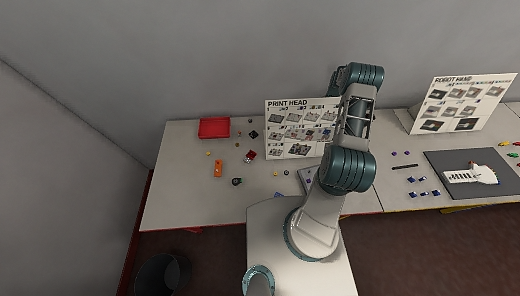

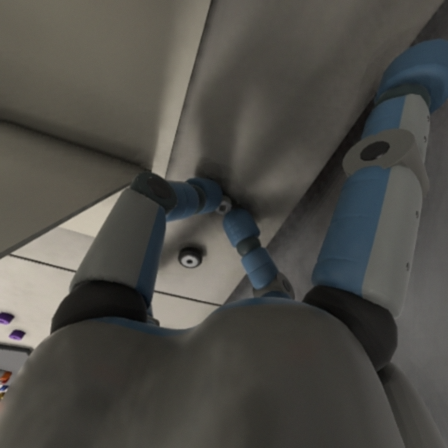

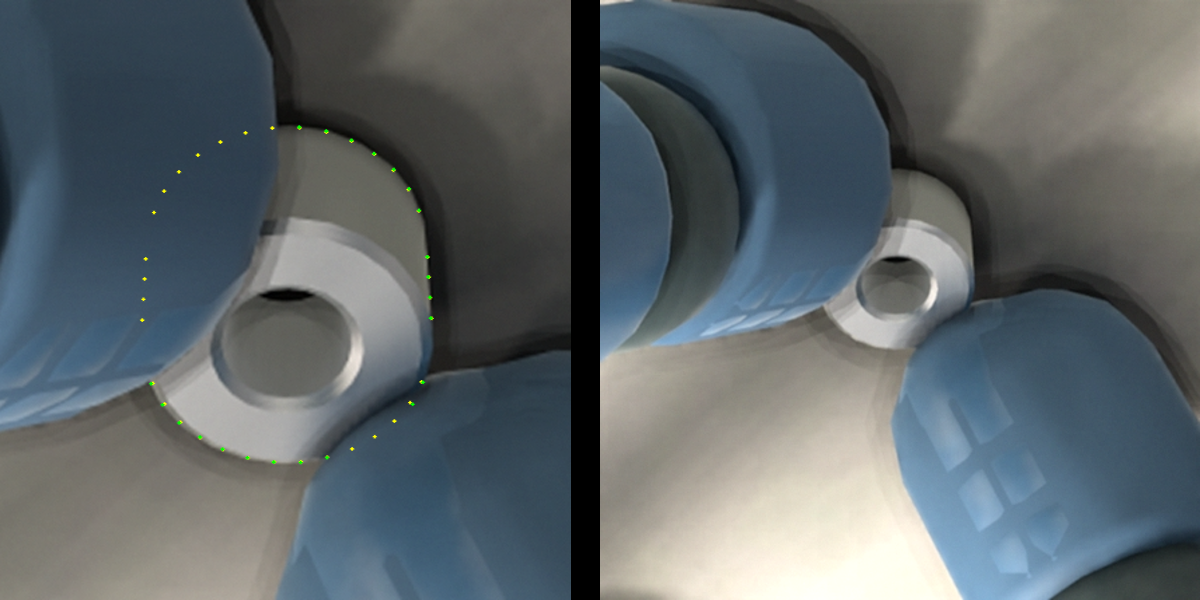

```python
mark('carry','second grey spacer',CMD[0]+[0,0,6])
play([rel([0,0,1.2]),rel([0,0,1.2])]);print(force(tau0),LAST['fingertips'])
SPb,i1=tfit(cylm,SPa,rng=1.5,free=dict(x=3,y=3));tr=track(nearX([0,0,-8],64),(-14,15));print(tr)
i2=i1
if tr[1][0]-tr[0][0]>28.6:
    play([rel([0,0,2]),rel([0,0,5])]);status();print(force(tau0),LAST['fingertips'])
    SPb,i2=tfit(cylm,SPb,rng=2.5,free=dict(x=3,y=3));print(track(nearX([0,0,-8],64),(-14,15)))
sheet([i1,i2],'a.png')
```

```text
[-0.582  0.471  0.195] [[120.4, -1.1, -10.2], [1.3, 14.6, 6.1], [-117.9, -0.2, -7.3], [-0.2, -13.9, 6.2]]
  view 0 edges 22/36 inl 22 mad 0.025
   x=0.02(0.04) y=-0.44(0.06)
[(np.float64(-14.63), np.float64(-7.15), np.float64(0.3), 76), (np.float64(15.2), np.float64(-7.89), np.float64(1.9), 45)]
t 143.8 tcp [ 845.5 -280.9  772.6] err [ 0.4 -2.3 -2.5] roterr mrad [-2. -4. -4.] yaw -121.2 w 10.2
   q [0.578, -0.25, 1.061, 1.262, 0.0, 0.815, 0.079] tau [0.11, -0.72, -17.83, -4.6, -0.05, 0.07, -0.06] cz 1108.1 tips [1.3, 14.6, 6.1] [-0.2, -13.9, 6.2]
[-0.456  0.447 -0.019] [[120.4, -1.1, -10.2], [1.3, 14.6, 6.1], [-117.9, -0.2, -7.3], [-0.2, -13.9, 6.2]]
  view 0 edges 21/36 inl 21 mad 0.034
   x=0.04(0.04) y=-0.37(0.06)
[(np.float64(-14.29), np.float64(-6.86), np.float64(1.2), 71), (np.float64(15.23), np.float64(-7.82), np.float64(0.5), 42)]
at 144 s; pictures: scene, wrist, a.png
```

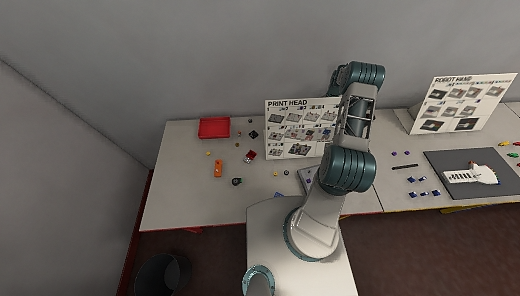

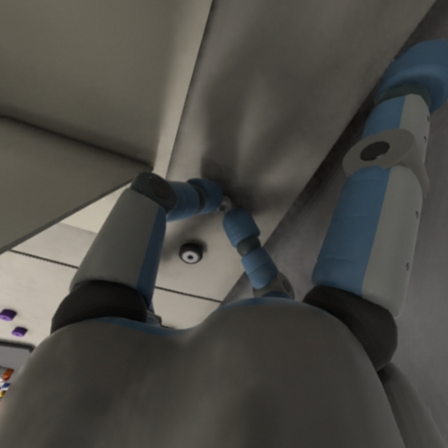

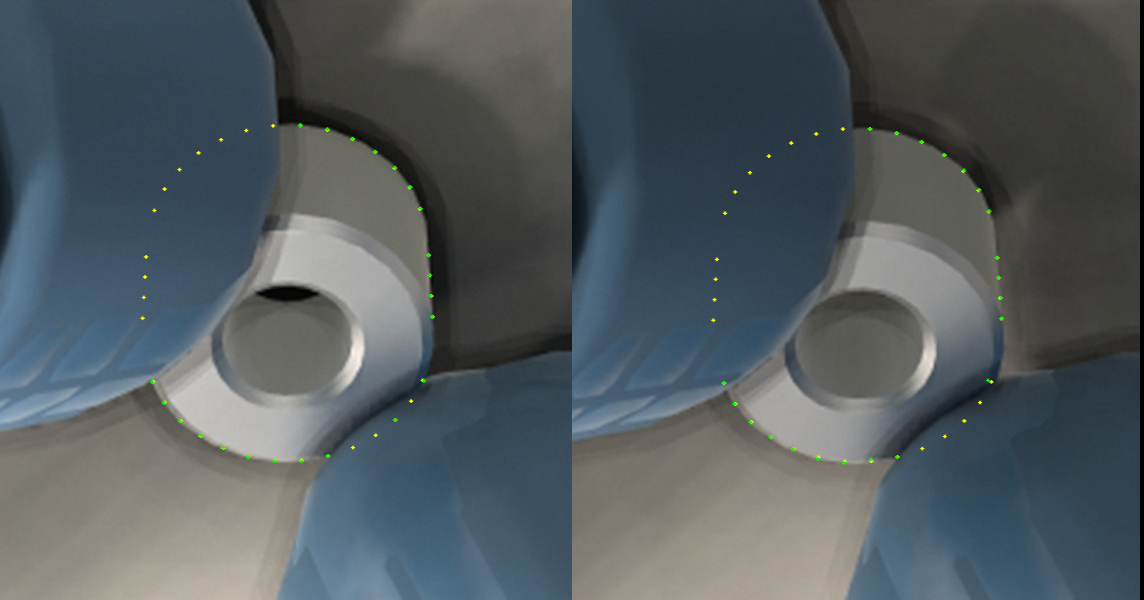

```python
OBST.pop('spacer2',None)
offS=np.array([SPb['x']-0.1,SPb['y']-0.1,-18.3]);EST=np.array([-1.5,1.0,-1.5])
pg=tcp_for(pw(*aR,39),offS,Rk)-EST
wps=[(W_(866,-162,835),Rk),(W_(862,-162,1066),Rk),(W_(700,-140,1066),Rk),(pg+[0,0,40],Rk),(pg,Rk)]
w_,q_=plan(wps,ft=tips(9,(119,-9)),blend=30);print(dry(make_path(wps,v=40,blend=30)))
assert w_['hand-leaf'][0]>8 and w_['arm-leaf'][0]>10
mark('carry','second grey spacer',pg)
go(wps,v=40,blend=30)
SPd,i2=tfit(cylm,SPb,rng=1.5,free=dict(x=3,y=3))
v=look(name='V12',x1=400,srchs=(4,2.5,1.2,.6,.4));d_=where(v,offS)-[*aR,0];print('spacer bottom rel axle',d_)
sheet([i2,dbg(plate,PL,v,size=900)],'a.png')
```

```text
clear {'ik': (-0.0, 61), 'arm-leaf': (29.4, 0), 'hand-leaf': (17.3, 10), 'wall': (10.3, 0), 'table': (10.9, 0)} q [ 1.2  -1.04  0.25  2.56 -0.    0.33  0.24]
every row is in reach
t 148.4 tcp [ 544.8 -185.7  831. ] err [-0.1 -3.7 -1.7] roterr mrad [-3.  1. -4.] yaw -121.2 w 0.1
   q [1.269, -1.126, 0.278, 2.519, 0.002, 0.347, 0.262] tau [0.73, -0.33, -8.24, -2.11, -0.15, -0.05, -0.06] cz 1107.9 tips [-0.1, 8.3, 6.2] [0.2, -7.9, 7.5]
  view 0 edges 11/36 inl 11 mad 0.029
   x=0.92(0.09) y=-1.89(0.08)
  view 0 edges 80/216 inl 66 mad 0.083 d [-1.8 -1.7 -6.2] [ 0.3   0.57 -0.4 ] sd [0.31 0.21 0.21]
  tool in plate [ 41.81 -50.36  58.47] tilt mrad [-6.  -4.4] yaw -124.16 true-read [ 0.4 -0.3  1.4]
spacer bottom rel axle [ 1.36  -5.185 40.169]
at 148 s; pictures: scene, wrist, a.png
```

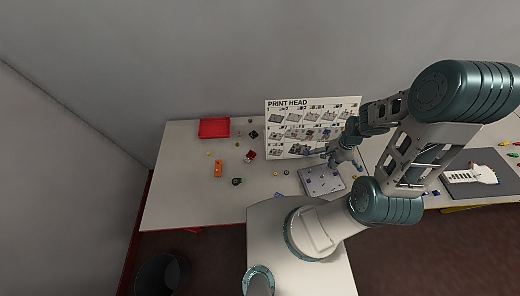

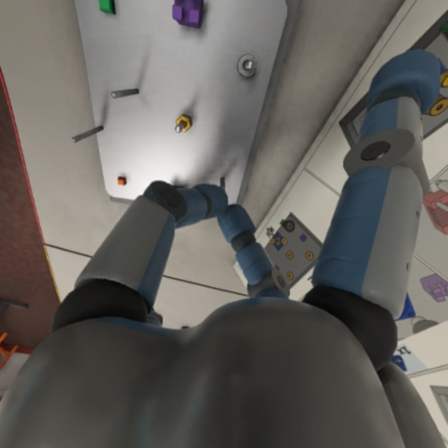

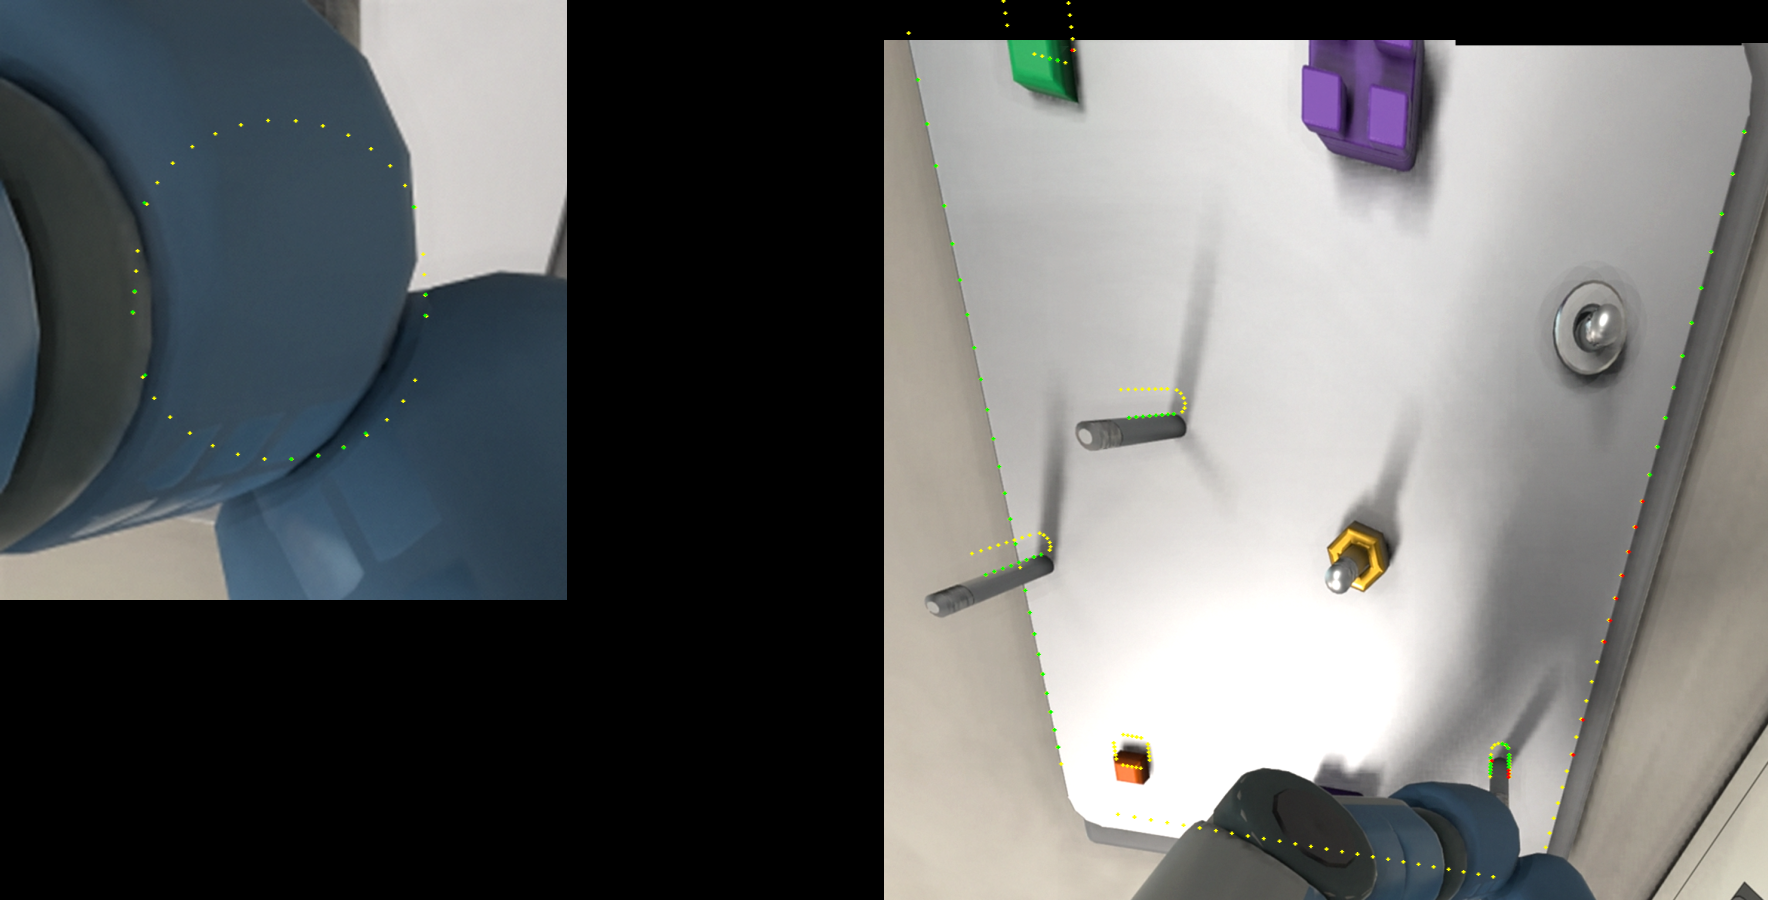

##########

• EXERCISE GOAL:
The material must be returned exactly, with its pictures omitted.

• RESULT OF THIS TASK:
```python
mark('carry','second grey spacer',CMD[0]+[0,0,6])
play([rel([0,0,1.2]),rel([0,0,1.2])]);print(force(tau0),LAST['fingertips'])
SPb,i1=tfit(cylm,SPa,rng=1.5,free=dict(x=3,y=3));tr=track(nearX([0,0,-8],64),(-14,15));print(tr)
i2=i1
if tr[1][0]-tr[0][0]>28.6:
    play([rel([0,0,2]),rel([0,0,5])]);status();print(force(tau0),LAST['fingertips'])
    SPb,i2=tfit(cylm,SPb,rng=2.5,free=dict(x=3,y=3));print(track(nearX([0,0,-8],64),(-14,15)))
sheet([i1,i2],'a.png')
```

```text
[-0.582  0.471  0.195] [[120.4, -1.1, -10.2], [1.3, 14.6, 6.1], [-117.9, -0.2, -7.3], [-0.2, -13.9, 6.2]]
  view 0 edges 22/36 inl 22 mad 0.025
   x=0.02(0.04) y=-0.44(0.06)
[(np.float64(-14.63), np.float64(-7.15), np.float64(0.3), 76), (np.float64(15.2), np.float64(-7.89), np.float64(1.9), 45)]
t 143.8 tcp [ 845.5 -280.9  772.6] err [ 0.4 -2.3 -2.5] roterr mrad [-2. -4. -4.] yaw -121.2 w 10.2
   q [0.578, -0.25, 1.061, 1.262, 0.0, 0.815, 0.079] tau [0.11, -0.72, -17.83, -4.6, -0.05, 0.07, -0.06] cz 1108.1 tips [1.3, 14.6, 6.1] [-0.2, -13.9, 6.2]
[-0.456  0.447 -0.019] [[120.4, -1.1, -10.2], [1.3, 14.6, 6.1], [-117.9, -0.2, -7.3], [-0.2, -13.9, 6.2]]
  view 0 edges 21/36 inl 21 mad 0.034
   x=0.04(0.04) y=-0.37(0.06)
[(np.float64(-14.29), np.float64(-6.86), np.float64(1.2), 71), (np.float64(15.23), np.float64(-7.82), np.float64(0.5), 42)]
at 144 s; pictures: scene, wrist, a.png
```




```python
OBST.pop('spacer2',None)
offS=np.array([SPb['x']-0.1,SPb['y']-0.1,-18.3]);EST=np.array([-1.5,1.0,-1.5])
pg=tcp_for(pw(*aR,39),offS,Rk)-EST
wps=[(W_(866,-162,835),Rk),(W_(862,-162,1066),Rk),(W_(700,-140,1066),Rk),(pg+[0,0,40],Rk),(pg,Rk)]
w_,q_=plan(wps,ft=tips(9,(119,-9)),blend=30);print(dry(make_path(wps,v=40,blend=30)))
assert w_['hand-leaf'][0]>8 and w_['arm-leaf'][0]>10
mark('carry','second grey spacer',pg)
go(wps,v=40,blend=30)
SPd,i2=tfit(cylm,SPb,rng=1.5,free=dict(x=3,y=3))
v=look(name='V12',x1=400,srchs=(4,2.5,1.2,.6,.4));d_=where(v,offS)-[*aR,0];print('spacer bottom rel axle',d_)
sheet([i2,dbg(plate,PL,v,size=900)],'a.png')
```

```text
clear {'ik': (-0.0, 61), 'arm-leaf': (29.4, 0), 'hand-leaf': (17.3, 10), 'wall': (10.3, 0), 'table': (10.9, 0)} q [ 1.2  -1.04  0.25  2.56 -0.    0.33  0.24]
every row is in reach
t 148.4 tcp [ 544.8 -185.7  831. ] err [-0.1 -3.7 -1.7] roterr mrad [-3.  1. -4.] yaw -121.2 w 0.1
   q [1.269, -1.126, 0.278, 2.519, 0.002, 0.347, 0.262] tau [0.73, -0.33, -8.24, -2.11, -0.15, -0.05, -0.06] cz 1107.9 tips [-0.1, 8.3, 6.2] [0.2, -7.9, 7.5]
  view 0 edges 11/36 inl 11 mad 0.029
   x=0.92(0.09) y=-1.89(0.08)
  view 0 edges 80/216 inl 66 mad 0.083 d [-1.8 -1.7 -6.2] [ 0.3   0.57 -0.4 ] sd [0.31 0.21 0.21]
  tool in plate [ 41.81 -50.36  58.47] tilt mrad [-6.  -4.4] yaw -124.16 true-read [ 0.4 -0.3  1.4]
spacer bottom rel axle [ 1.36  -5.185 40.169]
at 148 s; pictures: scene, wrist, a.png
```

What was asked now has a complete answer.